Spegnimento e rimozione delle slot machines dal circolo Rinascita, uno degli storici punti di aggregazione della città di Pisa

PISA — Con una foto-petizione che sta avendo ampia risonanza sulle reti sociali, tanto da coinvolgere don Luigi Ciotti, il rettore prof. Paolo Mancarella, associazioni culturali come Pisa Fok o Forro', esponenti politici come Nicola Fratoianni, soci storici come l'ex sindaco Luigi Bulleri al fianco di giovani attiviste ed attivisti e l'intera segreteria provinciale della CGIL pisana, il circolo ARCI Rinascita ha annunciato da tempo un programma di spegnimento e rimozione delle slot machines. "Disdetto il contratto, abbiamo atteso sino alle 23:59 di lunedi' 11 giugno, per rispettare gli oneri di legge e provvedere in massima sicurezza allo spegnimento e alla rimozione" - segnalano Francesco Corucci, Maurizio Albanese, Mario Dimonte, Jessica Bandinelli e Guido Cioni - "ma il percorso #bastaslot #sostieniRinascita non finisce e prosegue: con il coinvolgimento attivo delle associazioni, a partire da quelle che si riuniscono presso i locali in via del Borghetto 37/39, prendiamo parola e ci attiviamo concretamente contro le ludopatie, che distruggono la vita e i bilanci materiali di individui e famiglie, talvolta in condizione di marginalità". Per dare risonanza pubblica all'iniziativa, ARCI Rinascita ha promosso una discussione pubblica nei suoi locali in via del Borghetto per venerdi' 14 giugno alle 17h30: "Il tempo delle scelte" è una tavola rotonda che proseguirà con una festa.
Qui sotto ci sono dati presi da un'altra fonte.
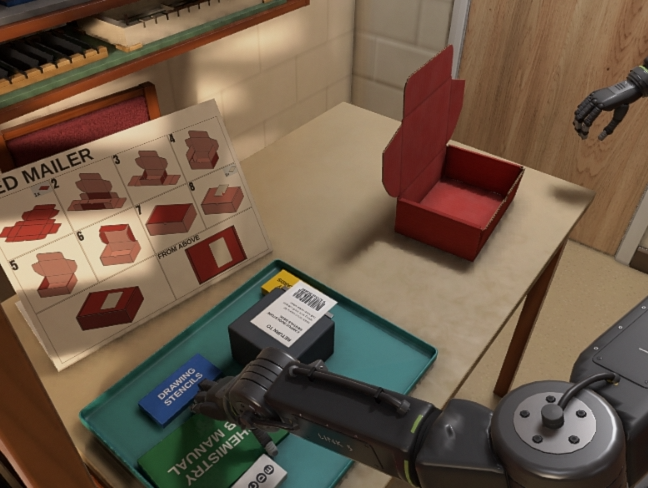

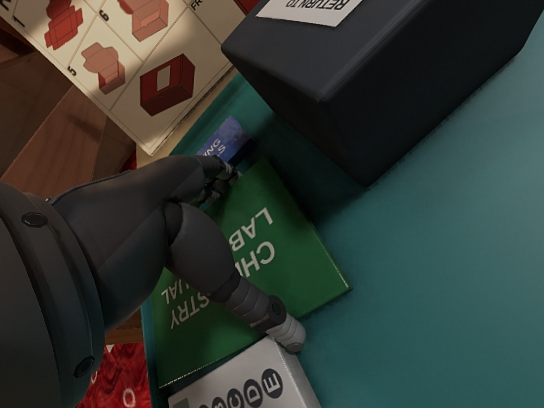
Prenderanno parte alla discussione don Armando Zappolini (già presidente nazionale CNCA e riferimento della campagna contro le ludopatie "Mettiamoci in gioco", direttore della Caritas diocesana di San Miniato e parroco di Perignano), Stefania Bozzi (presidente comitato territoriale ARCI Pisa), Mauro Fuso (segretario provinciale CGIL Pisa), Giulio Benigni (presidio Libera "Giancarlo Siani" Pisa), Bruno Possenti (presidente ANPI Pisa).Cosi' concludono Corucci e Cioni: "è stato un percorso lungo e difficile, volto a restituire lo spazio all'intera comunità che lo attraversa. Una scelta che abbiamo fatto nella piena consapevolezza delle difficoltà, sul piano economico, che incontreremo nei prossimi mesi. Ma, per noi, è l'unica scelta possibile per proseguire il lavoro sulla socialità inclusiva, la politica attiva e la creazione di partecipazione dal basso!"